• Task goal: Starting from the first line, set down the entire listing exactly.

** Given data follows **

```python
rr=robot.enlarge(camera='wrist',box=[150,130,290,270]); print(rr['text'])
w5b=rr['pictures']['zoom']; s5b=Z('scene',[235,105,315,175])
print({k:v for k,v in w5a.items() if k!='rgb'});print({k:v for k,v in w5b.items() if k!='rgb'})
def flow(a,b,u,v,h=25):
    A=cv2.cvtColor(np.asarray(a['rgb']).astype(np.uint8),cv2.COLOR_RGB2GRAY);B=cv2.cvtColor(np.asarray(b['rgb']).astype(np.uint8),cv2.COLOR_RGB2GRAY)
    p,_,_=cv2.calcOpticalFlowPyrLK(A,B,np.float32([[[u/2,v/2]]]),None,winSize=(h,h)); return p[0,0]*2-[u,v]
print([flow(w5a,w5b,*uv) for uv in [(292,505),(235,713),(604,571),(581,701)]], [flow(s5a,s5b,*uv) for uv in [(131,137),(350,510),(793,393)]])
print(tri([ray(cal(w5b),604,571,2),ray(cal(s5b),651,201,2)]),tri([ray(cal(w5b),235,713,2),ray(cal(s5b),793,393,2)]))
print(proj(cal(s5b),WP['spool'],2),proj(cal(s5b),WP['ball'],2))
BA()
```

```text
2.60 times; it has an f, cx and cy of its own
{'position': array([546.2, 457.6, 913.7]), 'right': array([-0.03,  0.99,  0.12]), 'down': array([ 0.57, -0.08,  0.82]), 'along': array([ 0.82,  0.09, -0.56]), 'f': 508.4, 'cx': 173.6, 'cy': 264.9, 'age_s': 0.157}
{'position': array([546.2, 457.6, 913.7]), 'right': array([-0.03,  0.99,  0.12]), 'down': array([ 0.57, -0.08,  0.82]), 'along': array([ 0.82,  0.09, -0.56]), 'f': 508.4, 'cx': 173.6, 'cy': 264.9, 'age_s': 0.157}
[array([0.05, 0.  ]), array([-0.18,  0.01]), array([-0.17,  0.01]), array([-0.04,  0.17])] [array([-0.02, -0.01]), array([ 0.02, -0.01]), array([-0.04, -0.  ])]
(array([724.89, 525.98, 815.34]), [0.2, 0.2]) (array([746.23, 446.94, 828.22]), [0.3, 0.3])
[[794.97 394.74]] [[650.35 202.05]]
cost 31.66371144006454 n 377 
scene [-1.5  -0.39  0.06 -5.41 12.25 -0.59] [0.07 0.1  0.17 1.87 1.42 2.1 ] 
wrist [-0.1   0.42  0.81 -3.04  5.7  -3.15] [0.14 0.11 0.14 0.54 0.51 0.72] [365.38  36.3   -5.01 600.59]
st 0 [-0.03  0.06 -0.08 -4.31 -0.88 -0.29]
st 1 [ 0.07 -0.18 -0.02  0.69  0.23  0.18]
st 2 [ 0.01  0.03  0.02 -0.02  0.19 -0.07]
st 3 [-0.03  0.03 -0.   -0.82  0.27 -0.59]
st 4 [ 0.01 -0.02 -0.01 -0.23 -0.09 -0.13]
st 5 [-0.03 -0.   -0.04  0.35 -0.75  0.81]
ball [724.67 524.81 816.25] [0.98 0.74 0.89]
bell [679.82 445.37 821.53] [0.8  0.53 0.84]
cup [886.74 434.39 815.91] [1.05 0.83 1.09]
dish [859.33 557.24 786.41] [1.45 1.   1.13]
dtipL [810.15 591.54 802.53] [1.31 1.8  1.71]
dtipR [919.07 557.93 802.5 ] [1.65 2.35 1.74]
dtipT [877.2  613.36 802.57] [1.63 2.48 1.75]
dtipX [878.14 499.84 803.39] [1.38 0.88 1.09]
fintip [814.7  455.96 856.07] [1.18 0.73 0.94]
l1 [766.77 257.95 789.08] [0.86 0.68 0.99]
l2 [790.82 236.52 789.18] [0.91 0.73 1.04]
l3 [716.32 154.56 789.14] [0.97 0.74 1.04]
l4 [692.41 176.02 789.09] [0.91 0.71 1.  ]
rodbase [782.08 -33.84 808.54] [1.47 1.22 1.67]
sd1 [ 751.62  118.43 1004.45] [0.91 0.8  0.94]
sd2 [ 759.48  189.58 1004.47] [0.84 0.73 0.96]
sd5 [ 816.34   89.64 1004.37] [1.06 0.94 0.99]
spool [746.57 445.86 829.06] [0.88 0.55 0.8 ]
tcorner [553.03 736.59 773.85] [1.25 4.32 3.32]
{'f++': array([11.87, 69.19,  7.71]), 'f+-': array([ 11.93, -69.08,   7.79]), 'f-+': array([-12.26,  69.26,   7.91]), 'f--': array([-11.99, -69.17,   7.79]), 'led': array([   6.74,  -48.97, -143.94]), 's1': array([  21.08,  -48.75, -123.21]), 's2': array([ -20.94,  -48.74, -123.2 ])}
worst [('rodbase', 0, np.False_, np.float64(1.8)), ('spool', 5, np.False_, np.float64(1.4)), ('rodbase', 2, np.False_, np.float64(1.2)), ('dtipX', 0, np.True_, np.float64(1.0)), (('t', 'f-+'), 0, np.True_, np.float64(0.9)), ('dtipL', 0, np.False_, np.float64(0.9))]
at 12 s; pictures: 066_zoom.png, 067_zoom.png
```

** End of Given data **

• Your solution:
```python
rr=robot.enlarge(camera='wrist',box=[150,130,290,270]); print(rr['text'])
w5b=rr['pictures']['zoom']; s5b=Z('scene',[235,105,315,175])
print({k:v for k,v in w5a.items() if k!='rgb'});print({k:v for k,v in w5b.items() if k!='rgb'})
def flow(a,b,u,v,h=25):
    A=cv2.cvtColor(np.asarray(a['rgb']).astype(np.uint8),cv2.COLOR_RGB2GRAY);B=cv2.cvtColor(np.asarray(b['rgb']).astype(np.uint8),cv2.COLOR_RGB2GRAY)
    p,_,_=cv2.calcOpticalFlowPyrLK(A,B,np.float32([[[u/2,v/2]]]),None,winSize=(h,h)); return p[0,0]*2-[u,v]
print([flow(w5a,w5b,*uv) for uv in [(292,505),(235,713),(604,571),(581,701)]], [flow(s5a,s5b,*uv) for uv in [(131,137),(350,510),(793,393)]])
print(tri([ray(cal(w5b),604,571,2),ray(cal(s5b),651,201,2)]),tri([ray(cal(w5b),235,713,2),ray(cal(s5b),793,393,2)]))
print(proj(cal(s5b),WP['spool'],2),proj(cal(s5b),WP['ball'],2))
BA()
```

```text
2.60 times; it has an f, cx and cy of its own
{'position': array([546.2, 457.6, 913.7]), 'right': array([-0.03,  0.99,  0.12]), 'down': array([ 0.57, -0.08,  0.82]), 'along': array([ 0.82,  0.09, -0.56]), 'f': 508.4, 'cx': 173.6, 'cy': 264.9, 'age_s': 0.157}
{'position': array([546.2, 457.6, 913.7]), 'right': array([-0.03,  0.99,  0.12]), 'down': array([ 0.57, -0.08,  0.82]), 'along': array([ 0.82,  0.09, -0.56]), 'f': 508.4, 'cx': 173.6, 'cy': 264.9, 'age_s': 0.157}
[array([0.05, 0.  ]), array([-0.18,  0.01]), array([-0.17,  0.01]), array([-0.04,  0.17])] [array([-0.02, -0.01]), array([ 0.02, -0.01]), array([-0.04, -0.  ])]
(array([724.89, 525.98, 815.34]), [0.2, 0.2]) (array([746.23, 446.94, 828.22]), [0.3, 0.3])
[[794.97 394.74]] [[650.35 202.05]]
cost 31.66371144006454 n 377 
scene [-1.5  -0.39  0.06 -5.41 12.25 -0.59] [0.07 0.1  0.17 1.87 1.42 2.1 ] 
wrist [-0.1   0.42  0.81 -3.04  5.7  -3.15] [0.14 0.11 0.14 0.54 0.51 0.72] [365.38  36.3   -5.01 600.59]
st 0 [-0.03  0.06 -0.08 -4.31 -0.88 -0.29]
st 1 [ 0.07 -0.18 -0.02  0.69  0.23  0.18]
st 2 [ 0.01  0.03  0.02 -0.02  0.19 -0.07]
st 3 [-0.03  0.03 -0.   -0.82  0.27 -0.59]
st 4 [ 0.01 -0.02 -0.01 -0.23 -0.09 -0.13]
st 5 [-0.03 -0.   -0.04  0.35 -0.75  0.81]
ball [724.67 524.81 816.25] [0.98 0.74 0.89]
bell [679.82 445.37 821.53] [0.8  0.53 0.84]
cup [886.74 434.39 815.91] [1.05 0.83 1.09]
dish [859.33 557.24 786.41] [1.45 1.   1.13]
dtipL [810.15 591.54 802.53] [1.31 1.8  1.71]
dtipR [919.07 557.93 802.5 ] [1.65 2.35 1.74]
dtipT [877.2  613.36 802.57] [1.63 2.48 1.75]
dtipX [878.14 499.84 803.39] [1.38 0.88 1.09]
fintip [814.7  455.96 856.07] [1.18 0.73 0.94]
l1 [766.77 257.95 789.08] [0.86 0.68 0.99]
l2 [790.82 236.52 789.18] [0.91 0.73 1.04]
l3 [716.32 154.56 789.14] [0.97 0.74 1.04]
l4 [692.41 176.02 789.09] [0.91 0.71 1.  ]
rodbase [782.08 -33.84 808.54] [1.47 1.22 1.67]
sd1 [ 751.62  118.43 1004.45] [0.91 0.8  0.94]
sd2 [ 759.48  189.58 1004.47] [0.84 0.73 0.96]
sd5 [ 816.34   89.64 1004.37] [1.06 0.94 0.99]
spool [746.57 445.86 829.06] [0.88 0.55 0.8 ]
tcorner [553.03 736.59 773.85] [1.25 4.32 3.32]
{'f++': array([11.87, 69.19,  7.71]), 'f+-': array([ 11.93, -69.08,   7.79]), 'f-+': array([-12.26,  69.26,   7.91]), 'f--': array([-11.99, -69.17,   7.79]), 'led': array([   6.74,  -48.97, -143.94]), 's1': array([  21.08,  -48.75, -123.21]), 's2': array([ -20.94,  -48.74, -123.2 ])}
worst [('rodbase', 0, np.False_, np.float64(1.8)), ('spool', 5, np.False_, np.float64(1.4)), ('rodbase', 2, np.False_, np.float64(1.2)), ('dtipX', 0, np.True_, np.float64(1.0)), (('t', 'f-+'), 0, np.True_, np.float64(0.9)), ('dtipL', 0, np.False_, np.float64(0.9))]
at 12 s; pictures: 066_zoom.png, 067_zoom.png
```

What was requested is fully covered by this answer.